Iodophors, like chlorine compounds have a very broad spectrum of activity, being active against bacteria, viruses, yeasts, molds, fungi and protozoa. As iodine is highly temperature-dependent (vaporizes at 49° C), it is suitable for lower temperature applications. The most active, but less stable form is the dissociated free iodine,prevalent at low pH. The amount of dissociation from the surfactant depends on the type of surfactant. The degree to which iodophors are effective depends on properties of the surfactant used in the formulation. Iodine has limited solubility in water. Organic matter and water hardness generally affect iodophors less than chlorine. Although iodine has been used since long in treating wounds, ingestion of iodine gas involves the risk of toxicity in closed environments. Iodine also leads to staining on some surfaces (especially plastics).

 

iii. Quaternary Ammonium Compounds (QACs)
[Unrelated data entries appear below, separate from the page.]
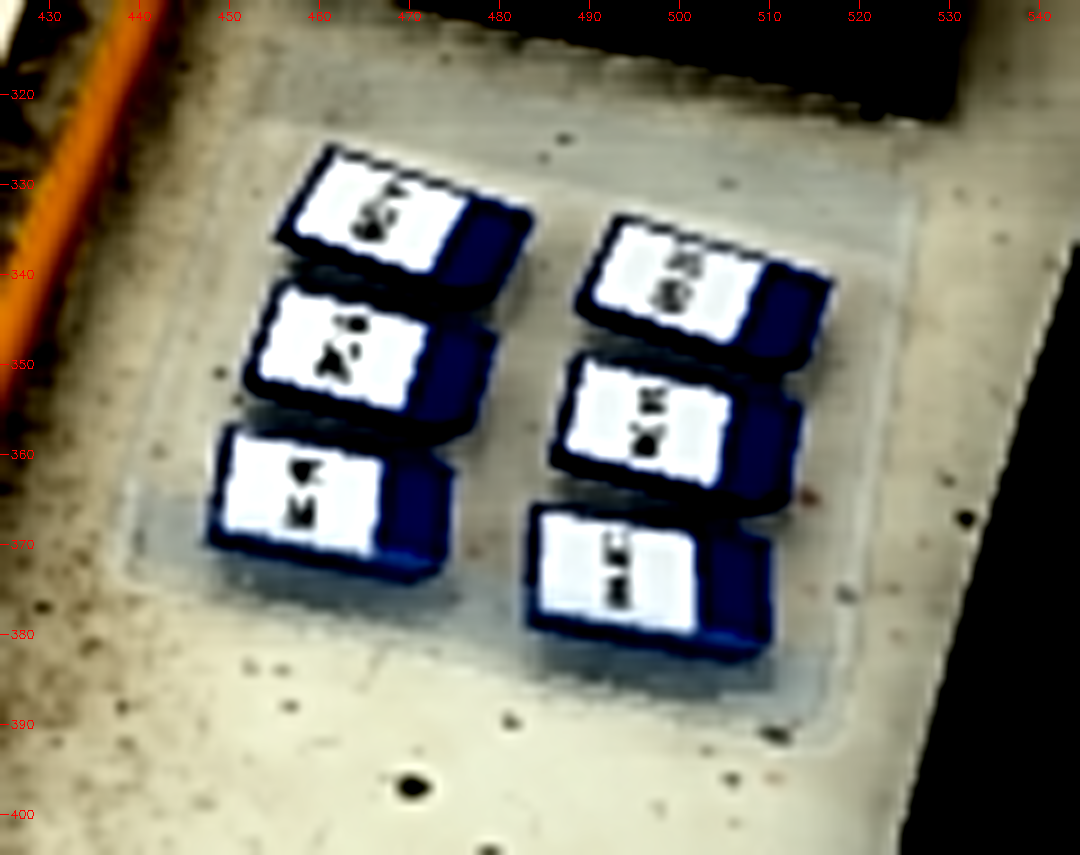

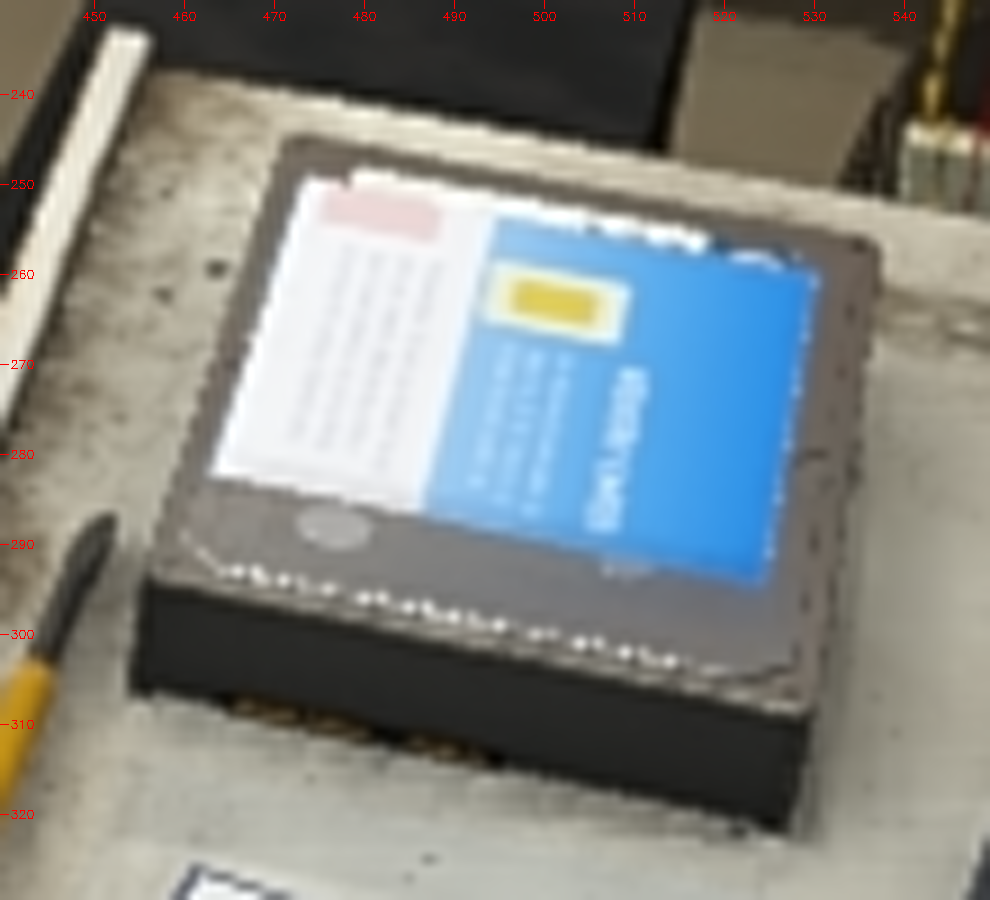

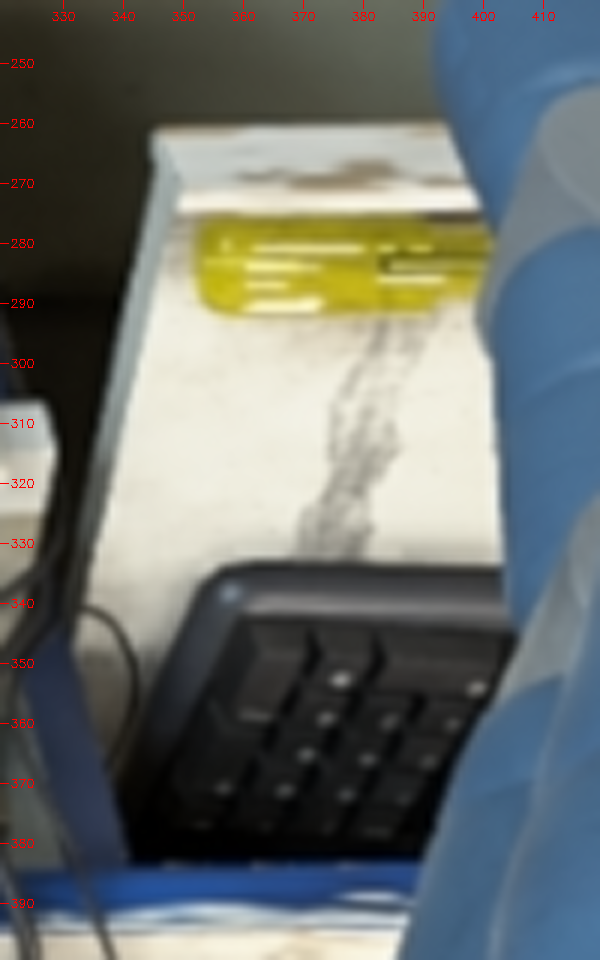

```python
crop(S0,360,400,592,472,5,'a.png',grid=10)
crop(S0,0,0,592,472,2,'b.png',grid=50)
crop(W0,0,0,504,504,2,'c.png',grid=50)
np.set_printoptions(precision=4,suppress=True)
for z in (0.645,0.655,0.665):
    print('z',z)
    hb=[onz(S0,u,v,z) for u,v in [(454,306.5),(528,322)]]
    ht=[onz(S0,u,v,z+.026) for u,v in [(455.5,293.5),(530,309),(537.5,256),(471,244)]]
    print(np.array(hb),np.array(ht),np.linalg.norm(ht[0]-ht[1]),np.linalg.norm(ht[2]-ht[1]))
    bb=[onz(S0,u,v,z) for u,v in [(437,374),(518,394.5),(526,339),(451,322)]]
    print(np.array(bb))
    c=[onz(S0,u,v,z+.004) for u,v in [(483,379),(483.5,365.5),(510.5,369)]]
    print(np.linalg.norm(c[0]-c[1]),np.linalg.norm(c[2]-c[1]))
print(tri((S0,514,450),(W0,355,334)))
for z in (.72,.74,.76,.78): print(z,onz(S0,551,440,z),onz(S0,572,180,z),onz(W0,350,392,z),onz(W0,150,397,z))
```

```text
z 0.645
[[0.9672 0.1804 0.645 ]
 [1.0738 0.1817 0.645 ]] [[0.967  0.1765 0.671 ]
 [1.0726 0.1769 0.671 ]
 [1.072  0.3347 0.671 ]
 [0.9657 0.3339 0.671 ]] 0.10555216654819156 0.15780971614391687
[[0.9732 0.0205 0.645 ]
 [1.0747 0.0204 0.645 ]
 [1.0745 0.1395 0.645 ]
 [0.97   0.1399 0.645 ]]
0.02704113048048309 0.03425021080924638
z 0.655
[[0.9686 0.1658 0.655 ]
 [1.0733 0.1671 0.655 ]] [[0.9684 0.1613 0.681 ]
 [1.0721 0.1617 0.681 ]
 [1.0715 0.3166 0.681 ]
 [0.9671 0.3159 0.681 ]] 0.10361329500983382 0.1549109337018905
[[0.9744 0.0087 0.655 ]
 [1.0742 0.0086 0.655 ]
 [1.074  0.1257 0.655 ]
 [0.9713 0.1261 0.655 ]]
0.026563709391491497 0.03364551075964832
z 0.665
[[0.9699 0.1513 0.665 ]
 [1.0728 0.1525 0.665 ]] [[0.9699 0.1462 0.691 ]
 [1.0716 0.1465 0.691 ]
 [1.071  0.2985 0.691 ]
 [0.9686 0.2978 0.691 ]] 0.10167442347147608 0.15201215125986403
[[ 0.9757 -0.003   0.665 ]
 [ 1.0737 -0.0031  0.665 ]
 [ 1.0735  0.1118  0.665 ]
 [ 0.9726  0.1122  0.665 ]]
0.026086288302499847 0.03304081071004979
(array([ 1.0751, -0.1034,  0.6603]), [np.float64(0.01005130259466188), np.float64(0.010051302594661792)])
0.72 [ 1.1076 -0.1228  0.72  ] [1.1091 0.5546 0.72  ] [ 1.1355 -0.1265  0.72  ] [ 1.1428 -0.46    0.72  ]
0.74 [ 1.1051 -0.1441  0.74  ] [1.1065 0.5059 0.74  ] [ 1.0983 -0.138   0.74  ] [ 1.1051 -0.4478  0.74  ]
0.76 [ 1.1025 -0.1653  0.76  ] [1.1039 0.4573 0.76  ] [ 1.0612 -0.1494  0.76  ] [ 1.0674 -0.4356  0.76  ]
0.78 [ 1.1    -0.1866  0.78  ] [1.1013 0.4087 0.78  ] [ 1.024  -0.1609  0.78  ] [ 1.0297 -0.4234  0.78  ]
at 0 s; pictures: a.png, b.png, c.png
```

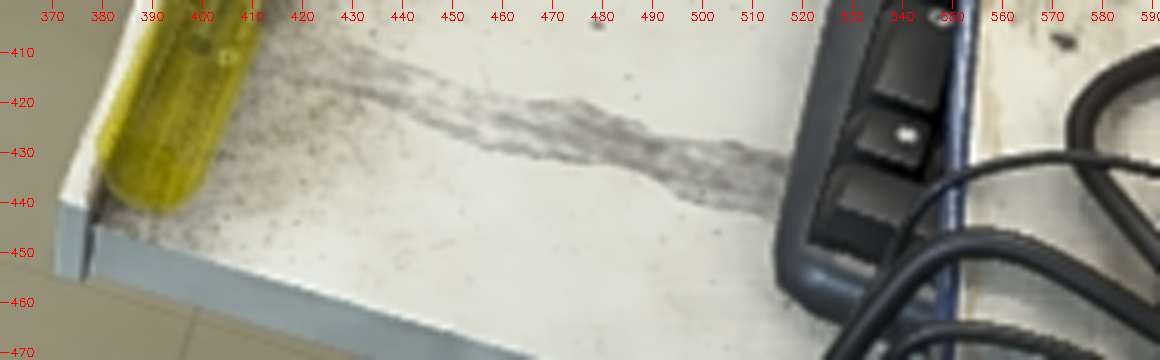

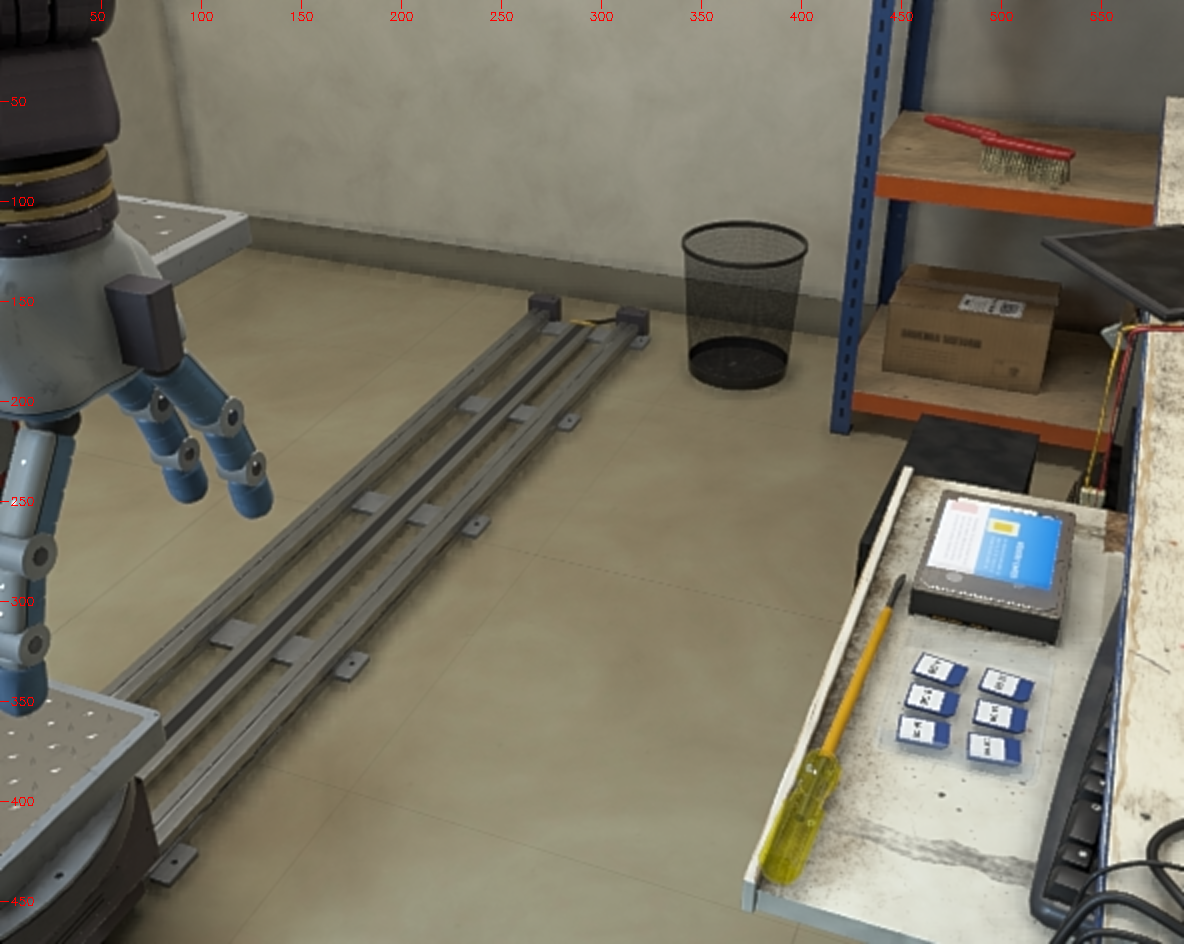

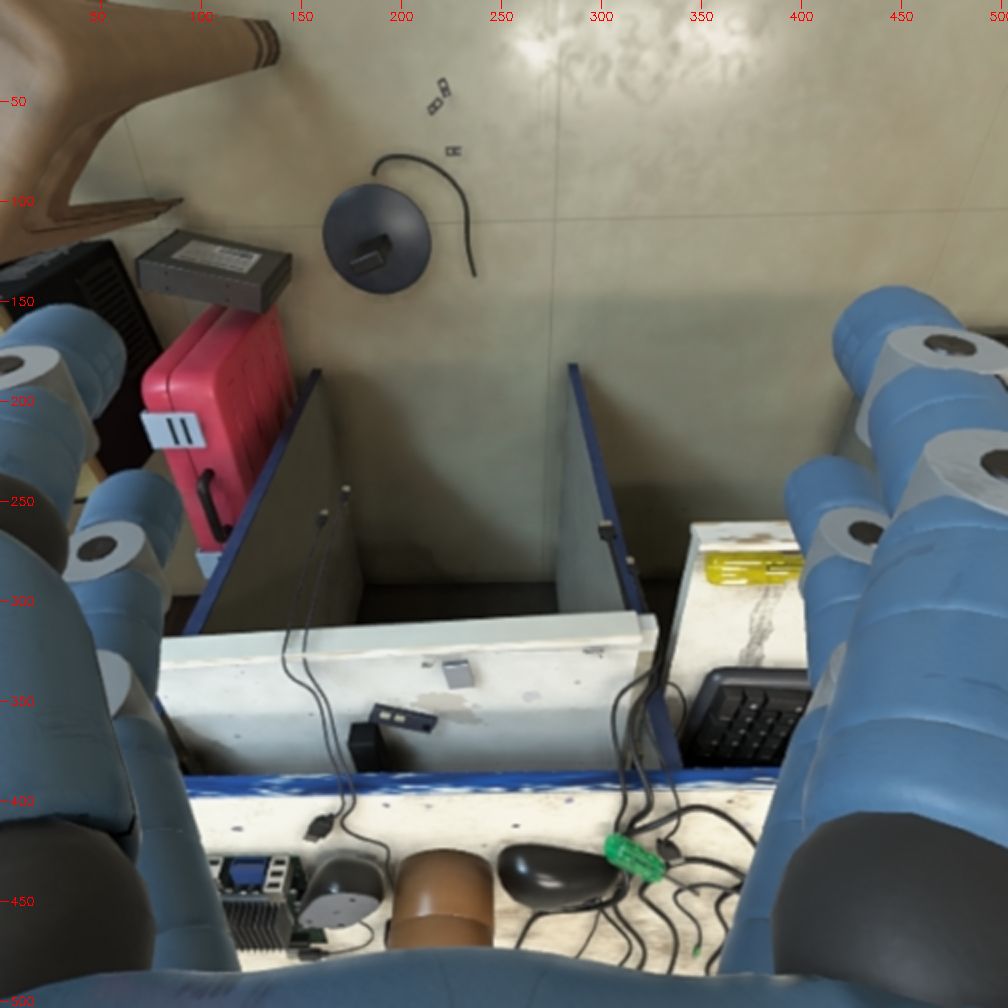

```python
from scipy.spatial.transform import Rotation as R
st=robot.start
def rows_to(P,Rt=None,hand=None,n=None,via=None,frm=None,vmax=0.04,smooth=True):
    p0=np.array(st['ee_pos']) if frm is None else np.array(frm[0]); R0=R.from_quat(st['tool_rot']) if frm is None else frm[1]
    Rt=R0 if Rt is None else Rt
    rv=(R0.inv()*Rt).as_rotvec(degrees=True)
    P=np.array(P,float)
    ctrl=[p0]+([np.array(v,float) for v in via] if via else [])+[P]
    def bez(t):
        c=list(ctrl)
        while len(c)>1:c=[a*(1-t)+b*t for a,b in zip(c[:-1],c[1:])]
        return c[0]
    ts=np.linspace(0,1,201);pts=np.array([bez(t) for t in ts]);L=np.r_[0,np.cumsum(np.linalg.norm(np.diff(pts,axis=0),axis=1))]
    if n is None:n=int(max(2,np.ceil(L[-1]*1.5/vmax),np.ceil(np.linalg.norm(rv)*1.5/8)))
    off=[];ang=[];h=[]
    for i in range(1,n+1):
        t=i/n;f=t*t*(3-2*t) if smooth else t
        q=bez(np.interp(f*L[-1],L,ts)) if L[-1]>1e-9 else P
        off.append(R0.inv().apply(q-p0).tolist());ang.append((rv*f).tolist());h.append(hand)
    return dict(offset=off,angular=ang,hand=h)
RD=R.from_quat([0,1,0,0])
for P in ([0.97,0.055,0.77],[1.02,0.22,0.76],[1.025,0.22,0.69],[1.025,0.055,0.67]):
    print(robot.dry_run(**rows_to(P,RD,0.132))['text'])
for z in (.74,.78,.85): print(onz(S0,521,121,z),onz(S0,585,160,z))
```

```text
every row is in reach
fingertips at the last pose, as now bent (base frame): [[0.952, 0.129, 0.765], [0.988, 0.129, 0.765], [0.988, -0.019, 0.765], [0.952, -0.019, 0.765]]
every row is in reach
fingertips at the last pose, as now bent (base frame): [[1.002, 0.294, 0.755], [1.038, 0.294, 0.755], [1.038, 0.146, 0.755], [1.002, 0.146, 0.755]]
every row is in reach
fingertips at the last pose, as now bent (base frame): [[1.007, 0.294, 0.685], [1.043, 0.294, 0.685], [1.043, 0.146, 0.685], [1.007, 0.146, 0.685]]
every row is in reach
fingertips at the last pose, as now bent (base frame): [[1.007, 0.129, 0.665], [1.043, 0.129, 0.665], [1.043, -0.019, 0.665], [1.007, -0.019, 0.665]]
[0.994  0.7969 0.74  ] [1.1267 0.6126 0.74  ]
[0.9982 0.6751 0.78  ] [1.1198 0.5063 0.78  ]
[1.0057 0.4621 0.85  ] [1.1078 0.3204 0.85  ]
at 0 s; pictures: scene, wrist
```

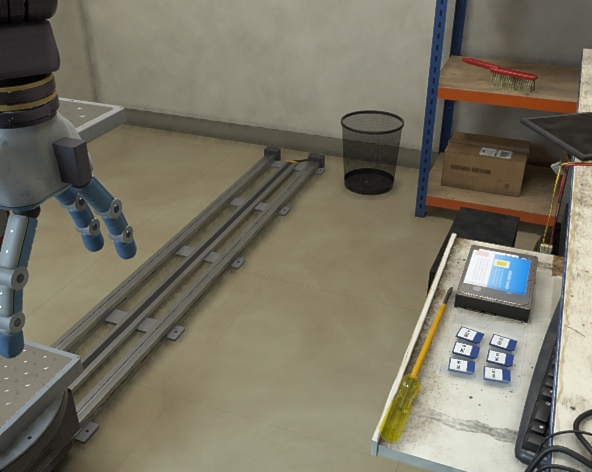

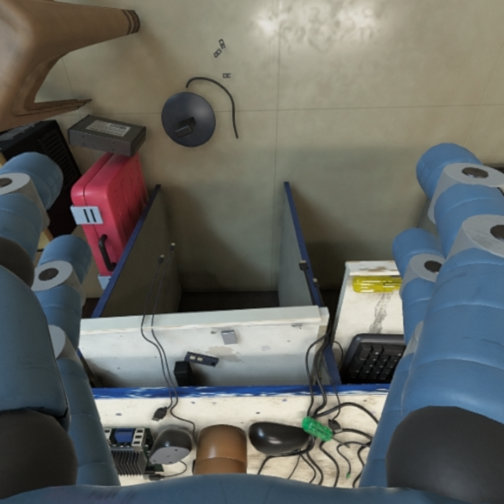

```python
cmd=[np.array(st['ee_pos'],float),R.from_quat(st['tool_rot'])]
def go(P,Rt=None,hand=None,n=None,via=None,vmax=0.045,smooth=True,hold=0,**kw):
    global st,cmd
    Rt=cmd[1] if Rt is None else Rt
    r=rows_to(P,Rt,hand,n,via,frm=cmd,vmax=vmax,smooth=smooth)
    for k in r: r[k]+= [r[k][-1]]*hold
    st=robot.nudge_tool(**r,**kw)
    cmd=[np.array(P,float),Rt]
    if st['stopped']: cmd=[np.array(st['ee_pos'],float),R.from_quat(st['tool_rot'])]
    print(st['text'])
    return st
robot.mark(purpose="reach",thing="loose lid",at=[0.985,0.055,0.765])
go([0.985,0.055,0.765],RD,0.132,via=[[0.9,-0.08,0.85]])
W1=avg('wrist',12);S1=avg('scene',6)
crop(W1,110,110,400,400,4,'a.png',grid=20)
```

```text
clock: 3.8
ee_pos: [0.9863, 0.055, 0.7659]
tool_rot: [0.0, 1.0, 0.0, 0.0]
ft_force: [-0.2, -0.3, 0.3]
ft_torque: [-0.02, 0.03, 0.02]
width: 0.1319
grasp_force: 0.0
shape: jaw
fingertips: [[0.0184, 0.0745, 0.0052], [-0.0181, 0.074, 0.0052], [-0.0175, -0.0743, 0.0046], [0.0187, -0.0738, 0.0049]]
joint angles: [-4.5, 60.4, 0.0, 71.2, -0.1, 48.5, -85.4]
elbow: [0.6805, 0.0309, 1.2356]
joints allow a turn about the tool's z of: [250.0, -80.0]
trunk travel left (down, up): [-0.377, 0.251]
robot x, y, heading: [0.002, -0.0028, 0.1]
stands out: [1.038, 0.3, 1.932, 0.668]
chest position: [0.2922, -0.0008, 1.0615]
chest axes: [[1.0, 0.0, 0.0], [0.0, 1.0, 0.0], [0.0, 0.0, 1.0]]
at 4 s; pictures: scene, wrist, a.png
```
Quaternary ammonium compounds (QACs) are a class of compounds, which are used widely in dairy and food sanitation operations. Since QACs are positively charged cations, their mode of action is related to their attraction to negatively charged materials such as bacterial proteins. It is generally accepted that the mode of action is at the membrane function.These are non-irritant to skin and possess antibacterial and surfactant properties.They should be used with soft water. They are active and stable over a broad temperature range. QACs generally have higher activity at alkaline pH. QACs form deposits that are hard to remove on rinsing glass surfaces. An advantage of QACs in some applications is that they leave a residual antimicrobial film. However,this would be a disadvantage in operations such as cultured dairy products and cheeses, where microbial starter cultures are used.Many QAC formulations can cause foaming problems in CIP applications. Under recommended usage and precautions, QACs pose little toxicity or safety risks.Thus, they are in common use as environmental fogs and as room deodorizers.However care should be exercised in handling concentrated solutions or use as environmental fogging agents.

 

iv. Acid Anionic Sanitizers


These formulations include an inorganic acid plus a surfactant, and are often used for the dual function of acid rinse and sanitization. Unlike QACs, they are negatively charged. Their activity is moderately affected by water hardness. Their low use pH, detergency, stability, low odor potential, and non-corrosiveness make them highly desirable in some applications. Disadvantages include relatively high cost, a closely defined pH range of activity (pH 2 to 3), low activity on molds and yeasts,excessive foaming in CIP systems and incompatibility with cationic surfactant detergents.

 

v. Fatty Acid Sanitizers


Fatty acid or carboxylic acid sanitizers have been in use since the 1980s. Typical formulations include fatty acids plus other acids such as phosphoric or organic acids. These agents also have the dual function of acid rinse and sanitization. The major advantage these offer over anionic-acid sanitizers is lower foaming potential.Fatty acid sanitizers have a broad range of activity, are highly stable in dilute form,are stable to organic matter and also to high temperature applications. They have low activity above pH 3.5-4.0, are not very effective against yeasts and molds and some formulations lose activity at temperatures below 10° C. They are corrosive to soft metals and can degrade certain plastics and rubber.